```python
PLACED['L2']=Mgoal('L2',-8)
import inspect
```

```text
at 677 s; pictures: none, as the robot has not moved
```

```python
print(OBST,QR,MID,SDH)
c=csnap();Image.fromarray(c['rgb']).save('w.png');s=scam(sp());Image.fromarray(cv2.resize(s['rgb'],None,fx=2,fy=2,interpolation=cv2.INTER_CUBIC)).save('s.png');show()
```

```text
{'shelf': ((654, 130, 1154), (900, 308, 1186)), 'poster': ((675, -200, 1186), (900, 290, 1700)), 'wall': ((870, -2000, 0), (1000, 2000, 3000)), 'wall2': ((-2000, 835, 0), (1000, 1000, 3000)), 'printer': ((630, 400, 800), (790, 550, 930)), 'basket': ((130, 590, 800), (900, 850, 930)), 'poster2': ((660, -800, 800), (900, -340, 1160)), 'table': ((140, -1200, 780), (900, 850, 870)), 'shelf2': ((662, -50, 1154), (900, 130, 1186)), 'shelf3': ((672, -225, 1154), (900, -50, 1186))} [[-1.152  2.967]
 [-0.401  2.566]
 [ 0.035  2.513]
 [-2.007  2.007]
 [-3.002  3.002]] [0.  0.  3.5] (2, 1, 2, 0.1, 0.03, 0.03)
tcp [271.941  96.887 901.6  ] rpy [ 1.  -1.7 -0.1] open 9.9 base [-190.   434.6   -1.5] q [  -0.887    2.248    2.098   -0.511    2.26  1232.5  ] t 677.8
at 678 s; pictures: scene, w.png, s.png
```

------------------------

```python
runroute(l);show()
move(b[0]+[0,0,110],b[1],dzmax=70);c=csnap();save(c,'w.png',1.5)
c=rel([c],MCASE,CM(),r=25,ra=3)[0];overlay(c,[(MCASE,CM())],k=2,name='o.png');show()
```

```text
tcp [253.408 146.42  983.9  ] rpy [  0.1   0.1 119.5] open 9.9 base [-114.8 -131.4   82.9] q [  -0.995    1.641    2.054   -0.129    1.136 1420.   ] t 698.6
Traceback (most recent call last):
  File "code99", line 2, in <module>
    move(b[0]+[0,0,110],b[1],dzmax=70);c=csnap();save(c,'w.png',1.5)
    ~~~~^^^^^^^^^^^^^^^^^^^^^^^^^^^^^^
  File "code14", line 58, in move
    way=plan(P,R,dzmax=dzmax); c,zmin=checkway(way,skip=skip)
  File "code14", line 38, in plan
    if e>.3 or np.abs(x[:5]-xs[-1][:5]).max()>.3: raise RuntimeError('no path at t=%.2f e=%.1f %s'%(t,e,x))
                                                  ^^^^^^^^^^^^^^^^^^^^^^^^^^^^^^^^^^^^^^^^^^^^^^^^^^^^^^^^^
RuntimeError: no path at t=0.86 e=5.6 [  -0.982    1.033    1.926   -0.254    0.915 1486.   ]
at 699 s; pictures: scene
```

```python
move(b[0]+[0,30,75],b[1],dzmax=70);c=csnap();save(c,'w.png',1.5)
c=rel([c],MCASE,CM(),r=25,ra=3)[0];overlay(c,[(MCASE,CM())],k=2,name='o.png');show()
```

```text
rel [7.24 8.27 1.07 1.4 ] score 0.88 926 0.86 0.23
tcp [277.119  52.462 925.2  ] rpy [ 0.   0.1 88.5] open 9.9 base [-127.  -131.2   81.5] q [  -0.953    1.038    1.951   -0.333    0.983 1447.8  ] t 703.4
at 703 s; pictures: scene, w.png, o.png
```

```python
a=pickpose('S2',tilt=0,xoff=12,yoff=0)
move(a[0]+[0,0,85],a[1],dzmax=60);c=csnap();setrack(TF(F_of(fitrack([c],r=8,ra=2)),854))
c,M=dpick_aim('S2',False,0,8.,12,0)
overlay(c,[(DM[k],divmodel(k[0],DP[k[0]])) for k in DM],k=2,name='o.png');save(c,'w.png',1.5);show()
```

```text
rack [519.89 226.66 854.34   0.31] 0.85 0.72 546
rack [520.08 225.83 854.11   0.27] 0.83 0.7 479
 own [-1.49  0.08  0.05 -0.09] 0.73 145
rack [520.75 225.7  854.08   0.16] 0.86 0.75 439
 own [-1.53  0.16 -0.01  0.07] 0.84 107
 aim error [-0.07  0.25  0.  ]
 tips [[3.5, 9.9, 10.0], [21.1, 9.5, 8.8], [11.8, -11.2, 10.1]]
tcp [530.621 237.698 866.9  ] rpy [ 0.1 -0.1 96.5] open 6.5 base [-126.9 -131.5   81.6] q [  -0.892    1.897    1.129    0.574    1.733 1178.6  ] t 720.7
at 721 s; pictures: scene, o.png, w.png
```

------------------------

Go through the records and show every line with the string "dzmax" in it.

move(b[0]+[0,0,110],b[1],dzmax=70);c=csnap();save(c,'w.png',1.5)
    move(b[0]+[0,0,110],b[1],dzmax=70);c=csnap();save(c,'w.png',1.5)
    way=plan(P,R,dzmax=dzmax); c,zmin=checkway(way,skip=skip)
move(b[0]+[0,30,75],b[1],dzmax=70);c=csnap();save(c,'w.png',1.5)
move(a[0]+[0,0,85],a[1],dzmax=60);c=csnap();setrack(TF(F_of(fitrack([c],r=8,ra=2)),854))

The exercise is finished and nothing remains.